Is there really nothing medical science can do for ter Beek? Or has it simply become easier to offer euthanasia to patients than to treat them?
“I’m seeing euthanasia as some sort of acceptable option brought to the table by physicians, by psychiatrists, when previously it was the ultimate last resort,” Stef Groenewoud, a healthcare ethicist at the Netherlands’ Theological University Kampen, told Subramanya. “I see the phenomenon especially in people with psychiatric diseases, and especially young people with psychiatric disorders, where the healthcare professional seems to give up on them more easily than before.”
Ter Beek, too, has given up. She now sports a “tree of life” tattoo on her upper left arm. But “where the tree of life stands for growth and new beginnings,” she told Subramanya, “my tree is the opposite.

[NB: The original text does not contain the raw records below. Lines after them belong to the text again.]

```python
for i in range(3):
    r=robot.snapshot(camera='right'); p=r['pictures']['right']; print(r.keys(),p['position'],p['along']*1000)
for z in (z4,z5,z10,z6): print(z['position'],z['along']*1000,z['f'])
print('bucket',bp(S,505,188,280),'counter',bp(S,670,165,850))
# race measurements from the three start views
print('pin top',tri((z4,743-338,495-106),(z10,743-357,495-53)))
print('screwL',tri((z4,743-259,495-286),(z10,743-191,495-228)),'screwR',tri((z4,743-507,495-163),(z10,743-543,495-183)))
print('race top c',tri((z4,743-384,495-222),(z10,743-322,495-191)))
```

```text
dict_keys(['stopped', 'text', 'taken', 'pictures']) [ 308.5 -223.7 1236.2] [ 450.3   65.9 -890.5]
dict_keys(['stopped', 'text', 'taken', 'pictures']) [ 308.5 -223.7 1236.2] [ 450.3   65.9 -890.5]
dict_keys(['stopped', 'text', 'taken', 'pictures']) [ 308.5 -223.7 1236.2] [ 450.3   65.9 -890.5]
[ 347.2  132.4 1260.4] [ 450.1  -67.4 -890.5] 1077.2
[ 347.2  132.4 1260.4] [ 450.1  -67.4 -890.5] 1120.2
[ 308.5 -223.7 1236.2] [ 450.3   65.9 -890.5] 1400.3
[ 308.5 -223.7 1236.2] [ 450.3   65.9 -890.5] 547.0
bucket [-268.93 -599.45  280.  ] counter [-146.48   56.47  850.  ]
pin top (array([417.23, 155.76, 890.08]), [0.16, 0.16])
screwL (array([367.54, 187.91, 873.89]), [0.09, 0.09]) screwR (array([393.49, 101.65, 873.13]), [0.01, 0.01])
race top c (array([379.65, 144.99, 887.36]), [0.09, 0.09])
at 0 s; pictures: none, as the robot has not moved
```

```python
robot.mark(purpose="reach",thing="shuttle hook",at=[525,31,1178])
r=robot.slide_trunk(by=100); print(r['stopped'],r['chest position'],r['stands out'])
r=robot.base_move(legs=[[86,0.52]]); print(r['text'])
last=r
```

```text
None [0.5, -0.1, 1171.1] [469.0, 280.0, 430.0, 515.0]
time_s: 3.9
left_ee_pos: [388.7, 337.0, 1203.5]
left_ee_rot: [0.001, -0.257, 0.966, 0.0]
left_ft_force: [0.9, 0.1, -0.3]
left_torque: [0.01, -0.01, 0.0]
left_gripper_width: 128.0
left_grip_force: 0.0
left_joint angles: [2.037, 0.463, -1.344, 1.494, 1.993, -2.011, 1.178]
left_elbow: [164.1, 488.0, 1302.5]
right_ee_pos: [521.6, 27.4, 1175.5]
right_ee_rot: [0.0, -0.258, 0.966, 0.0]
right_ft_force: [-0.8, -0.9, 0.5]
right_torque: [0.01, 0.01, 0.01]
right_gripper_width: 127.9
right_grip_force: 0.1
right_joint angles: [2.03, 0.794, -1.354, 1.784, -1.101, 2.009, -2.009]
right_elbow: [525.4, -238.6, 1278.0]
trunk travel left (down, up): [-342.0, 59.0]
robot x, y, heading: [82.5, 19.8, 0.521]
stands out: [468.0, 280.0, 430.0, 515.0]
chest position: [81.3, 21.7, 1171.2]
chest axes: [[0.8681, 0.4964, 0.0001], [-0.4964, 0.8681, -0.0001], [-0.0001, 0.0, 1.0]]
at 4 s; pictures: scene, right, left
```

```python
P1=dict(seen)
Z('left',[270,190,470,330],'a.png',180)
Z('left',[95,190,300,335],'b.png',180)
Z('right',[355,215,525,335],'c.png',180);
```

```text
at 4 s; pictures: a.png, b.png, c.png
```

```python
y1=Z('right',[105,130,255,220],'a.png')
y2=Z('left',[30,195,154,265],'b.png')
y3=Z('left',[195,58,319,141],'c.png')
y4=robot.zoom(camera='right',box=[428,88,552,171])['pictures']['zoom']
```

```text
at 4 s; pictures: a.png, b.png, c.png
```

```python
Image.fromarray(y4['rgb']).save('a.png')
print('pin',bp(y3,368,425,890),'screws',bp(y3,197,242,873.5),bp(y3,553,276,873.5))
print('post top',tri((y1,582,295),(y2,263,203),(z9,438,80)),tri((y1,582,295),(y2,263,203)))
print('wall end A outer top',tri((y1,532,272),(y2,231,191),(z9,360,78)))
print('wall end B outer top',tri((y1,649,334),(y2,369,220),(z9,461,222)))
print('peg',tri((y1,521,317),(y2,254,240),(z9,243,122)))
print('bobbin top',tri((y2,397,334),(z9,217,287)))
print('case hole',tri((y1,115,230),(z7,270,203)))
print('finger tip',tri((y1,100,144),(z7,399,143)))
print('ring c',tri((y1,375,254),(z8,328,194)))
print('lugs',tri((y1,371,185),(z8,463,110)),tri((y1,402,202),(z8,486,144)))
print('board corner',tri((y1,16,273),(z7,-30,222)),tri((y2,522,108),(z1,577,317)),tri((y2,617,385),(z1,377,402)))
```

It is losing its leaves, it is dying. And once the tree died, the bird flew out of it. I don’t see it as my soul leaving, but more as myself being freed from life.”
She plans to exit this world quietly at home.
“The doctor really takes her time,” she explained. “It is not that they walk in and say: lay [sic] down please! Most of the time it is first a cup of coffee to settle the nerves and create a soft atmosphere. Then she asks if I am ready. I will take my place on the couch. She will once again ask if I am sure, and she will start up the procedure and wish me a good journey. Or, in my case, a nice nap, because I hate it if people say, ‘Safe journey.’ I’m not going anywhere.”
“Then,” penned Subramanya, “the doctor will administer a sedative, followed by a drug that will stop ter Beek’s heart.”
And that will be that — or will it?
“I’m a little afraid of dying, because it’s the ultimate unknown,” ter Beek said. “We don’t really know what’s next — or is there nothing? That’s the scary part.”
Had the Dutch not abandoned their historic faith, ter Beek would know precisely what’s next. As evangelist Franklin Graham, asking his X followers to pray for ter Beek, put it: “God tells us in His Holy Word what’s next. Our soul lives forever, either in heaven in the presence of Almighty God, or in hell separated from Him for eternity.”
During the German occupation of the Netherlands, Dutch doctors, spurred by their faith and the admonitions of their church leaders, refused en masse to participate in the Nazis’ euthanasia program even after 100 of them were sent to concentration camps.
Since that time, however, the Netherlands has become one of the most non-Christian countries in Europe. A 2020 survey by Statistics Netherlands found that 55 percent of Dutch adults claimed to be irreligious, only 13 percent attended religious services regularly, and eight percent of Catholics didn’t even believe in God.
Is it any wonder, then, that the Dutch, including their doctors, have embraced the culture of death?
According to the New York Post, “Ter Beek blasted the Free Press article on Twitter … and announced that she would be leaving social media ahead of her death.”
“It was an honor for me to provide insights to people who were open to learning something,” she huffed.
Apparently, she was expecting Subramanya to author an article lauding her “courage” for deciding to kill herself, as so many would, and was upset that such was not the case.
Ter Beek ought to consider what her detractors have to say. Most, such as Subramanya, direct their criticism not at her but at “laws that destigmatize suicide, a social media culture that glamorizes it, and radical right-to-die activists who insist we should be free to kill ourselves whenever our lives are ‘complete.’”
For ter Beek, they have nothing but compassion.
“I wish Zoraya knew how much God loved her — and I pray someone can get to her and tell her that He sent His only Son, Jesus Christ, from heaven to earth so she could have forgiveness of her sins and have a relationship with Him,” wrote Graham. “I wish she could know His peace in her heart and that she could cast her cares upon Him.”